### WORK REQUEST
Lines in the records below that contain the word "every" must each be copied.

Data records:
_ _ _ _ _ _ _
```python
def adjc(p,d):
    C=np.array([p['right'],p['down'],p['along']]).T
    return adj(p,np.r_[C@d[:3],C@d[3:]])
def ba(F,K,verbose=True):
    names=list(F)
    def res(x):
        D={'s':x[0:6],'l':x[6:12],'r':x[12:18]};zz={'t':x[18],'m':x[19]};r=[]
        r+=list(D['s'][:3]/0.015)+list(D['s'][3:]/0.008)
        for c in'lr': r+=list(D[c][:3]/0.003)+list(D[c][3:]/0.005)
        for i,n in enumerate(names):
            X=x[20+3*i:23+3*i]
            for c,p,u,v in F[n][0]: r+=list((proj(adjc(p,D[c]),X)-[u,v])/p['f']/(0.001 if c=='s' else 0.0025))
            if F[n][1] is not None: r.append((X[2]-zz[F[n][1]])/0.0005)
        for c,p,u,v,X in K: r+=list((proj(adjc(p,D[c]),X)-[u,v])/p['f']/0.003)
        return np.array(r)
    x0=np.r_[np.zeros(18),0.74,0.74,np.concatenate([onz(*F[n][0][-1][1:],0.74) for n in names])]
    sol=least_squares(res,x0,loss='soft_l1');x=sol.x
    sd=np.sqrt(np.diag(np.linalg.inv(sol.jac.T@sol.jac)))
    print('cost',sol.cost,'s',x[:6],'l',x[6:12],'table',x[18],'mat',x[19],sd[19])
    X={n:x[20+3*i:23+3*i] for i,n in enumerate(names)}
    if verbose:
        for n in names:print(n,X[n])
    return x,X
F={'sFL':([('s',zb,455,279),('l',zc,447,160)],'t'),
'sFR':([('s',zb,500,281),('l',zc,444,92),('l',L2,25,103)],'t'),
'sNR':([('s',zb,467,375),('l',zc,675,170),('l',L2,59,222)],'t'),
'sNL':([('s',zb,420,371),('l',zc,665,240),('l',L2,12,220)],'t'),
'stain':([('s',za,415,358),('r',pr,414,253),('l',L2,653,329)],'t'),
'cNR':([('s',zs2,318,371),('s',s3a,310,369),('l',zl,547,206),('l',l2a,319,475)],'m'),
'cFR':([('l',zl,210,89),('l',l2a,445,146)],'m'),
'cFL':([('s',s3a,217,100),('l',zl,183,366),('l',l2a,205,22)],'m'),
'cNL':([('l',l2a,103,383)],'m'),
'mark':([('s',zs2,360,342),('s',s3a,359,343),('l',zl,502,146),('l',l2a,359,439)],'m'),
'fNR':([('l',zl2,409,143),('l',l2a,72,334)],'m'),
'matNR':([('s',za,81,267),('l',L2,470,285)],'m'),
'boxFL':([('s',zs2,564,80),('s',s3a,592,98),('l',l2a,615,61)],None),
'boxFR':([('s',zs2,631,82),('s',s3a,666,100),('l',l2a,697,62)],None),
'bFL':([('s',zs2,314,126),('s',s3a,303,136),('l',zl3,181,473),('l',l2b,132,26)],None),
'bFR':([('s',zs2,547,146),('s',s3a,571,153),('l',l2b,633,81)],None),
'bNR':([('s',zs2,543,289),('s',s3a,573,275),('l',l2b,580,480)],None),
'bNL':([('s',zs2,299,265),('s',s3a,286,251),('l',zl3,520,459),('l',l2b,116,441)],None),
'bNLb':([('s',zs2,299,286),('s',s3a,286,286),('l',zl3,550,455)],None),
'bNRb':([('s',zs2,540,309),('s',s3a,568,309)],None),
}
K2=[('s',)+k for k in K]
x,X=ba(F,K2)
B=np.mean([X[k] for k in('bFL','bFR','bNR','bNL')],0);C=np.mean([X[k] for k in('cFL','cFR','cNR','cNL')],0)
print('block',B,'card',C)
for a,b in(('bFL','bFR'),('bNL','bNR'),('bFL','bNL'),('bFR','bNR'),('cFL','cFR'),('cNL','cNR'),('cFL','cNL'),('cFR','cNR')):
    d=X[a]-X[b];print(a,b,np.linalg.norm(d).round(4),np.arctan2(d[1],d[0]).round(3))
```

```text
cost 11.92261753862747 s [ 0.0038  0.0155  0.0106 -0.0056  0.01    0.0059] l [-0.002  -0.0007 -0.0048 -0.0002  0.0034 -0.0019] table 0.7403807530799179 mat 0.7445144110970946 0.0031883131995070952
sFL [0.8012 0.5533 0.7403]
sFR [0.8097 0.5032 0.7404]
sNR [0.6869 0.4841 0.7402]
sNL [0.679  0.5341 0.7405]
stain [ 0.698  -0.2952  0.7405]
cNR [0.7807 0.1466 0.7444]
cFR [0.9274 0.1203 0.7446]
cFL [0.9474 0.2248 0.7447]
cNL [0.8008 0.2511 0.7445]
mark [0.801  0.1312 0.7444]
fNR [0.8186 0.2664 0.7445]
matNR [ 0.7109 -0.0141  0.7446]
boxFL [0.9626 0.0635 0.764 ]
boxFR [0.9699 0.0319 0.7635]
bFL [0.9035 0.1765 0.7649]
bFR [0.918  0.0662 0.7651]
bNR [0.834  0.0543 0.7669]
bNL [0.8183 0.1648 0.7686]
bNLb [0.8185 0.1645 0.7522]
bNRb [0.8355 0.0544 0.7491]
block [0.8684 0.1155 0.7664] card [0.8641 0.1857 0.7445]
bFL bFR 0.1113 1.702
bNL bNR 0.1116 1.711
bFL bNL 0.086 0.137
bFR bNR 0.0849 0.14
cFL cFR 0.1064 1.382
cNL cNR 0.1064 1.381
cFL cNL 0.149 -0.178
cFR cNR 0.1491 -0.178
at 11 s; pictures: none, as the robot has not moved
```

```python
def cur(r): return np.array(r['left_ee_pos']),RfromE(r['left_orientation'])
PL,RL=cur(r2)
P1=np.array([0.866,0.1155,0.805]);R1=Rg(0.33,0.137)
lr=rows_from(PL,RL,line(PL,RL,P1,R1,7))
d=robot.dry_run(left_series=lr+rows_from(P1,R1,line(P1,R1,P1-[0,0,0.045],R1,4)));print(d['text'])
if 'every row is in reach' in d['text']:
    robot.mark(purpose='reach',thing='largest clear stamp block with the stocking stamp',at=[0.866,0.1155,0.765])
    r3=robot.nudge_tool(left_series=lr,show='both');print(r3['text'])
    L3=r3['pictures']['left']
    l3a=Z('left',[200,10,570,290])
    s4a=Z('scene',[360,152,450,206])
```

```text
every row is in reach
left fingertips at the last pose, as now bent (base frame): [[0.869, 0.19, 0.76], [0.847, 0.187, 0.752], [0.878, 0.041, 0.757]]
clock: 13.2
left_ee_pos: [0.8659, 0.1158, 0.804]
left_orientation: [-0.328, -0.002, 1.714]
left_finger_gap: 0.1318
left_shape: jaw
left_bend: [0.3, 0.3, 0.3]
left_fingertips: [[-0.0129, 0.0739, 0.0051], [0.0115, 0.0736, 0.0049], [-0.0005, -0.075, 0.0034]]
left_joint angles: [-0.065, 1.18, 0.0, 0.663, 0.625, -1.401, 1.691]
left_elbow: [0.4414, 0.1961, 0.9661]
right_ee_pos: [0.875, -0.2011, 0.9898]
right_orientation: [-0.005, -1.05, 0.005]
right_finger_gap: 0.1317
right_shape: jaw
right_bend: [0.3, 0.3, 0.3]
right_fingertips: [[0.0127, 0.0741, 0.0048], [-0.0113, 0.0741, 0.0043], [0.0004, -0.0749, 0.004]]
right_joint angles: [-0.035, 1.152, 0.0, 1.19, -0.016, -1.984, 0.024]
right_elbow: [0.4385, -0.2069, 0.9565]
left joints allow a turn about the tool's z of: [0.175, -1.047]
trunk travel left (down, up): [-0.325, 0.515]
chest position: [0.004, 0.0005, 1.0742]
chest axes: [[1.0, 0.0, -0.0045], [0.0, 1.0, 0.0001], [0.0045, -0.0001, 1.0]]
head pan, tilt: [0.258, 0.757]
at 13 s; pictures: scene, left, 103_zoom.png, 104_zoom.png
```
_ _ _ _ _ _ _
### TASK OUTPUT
if 'every row is in reach' in d['text']:
every row is in reach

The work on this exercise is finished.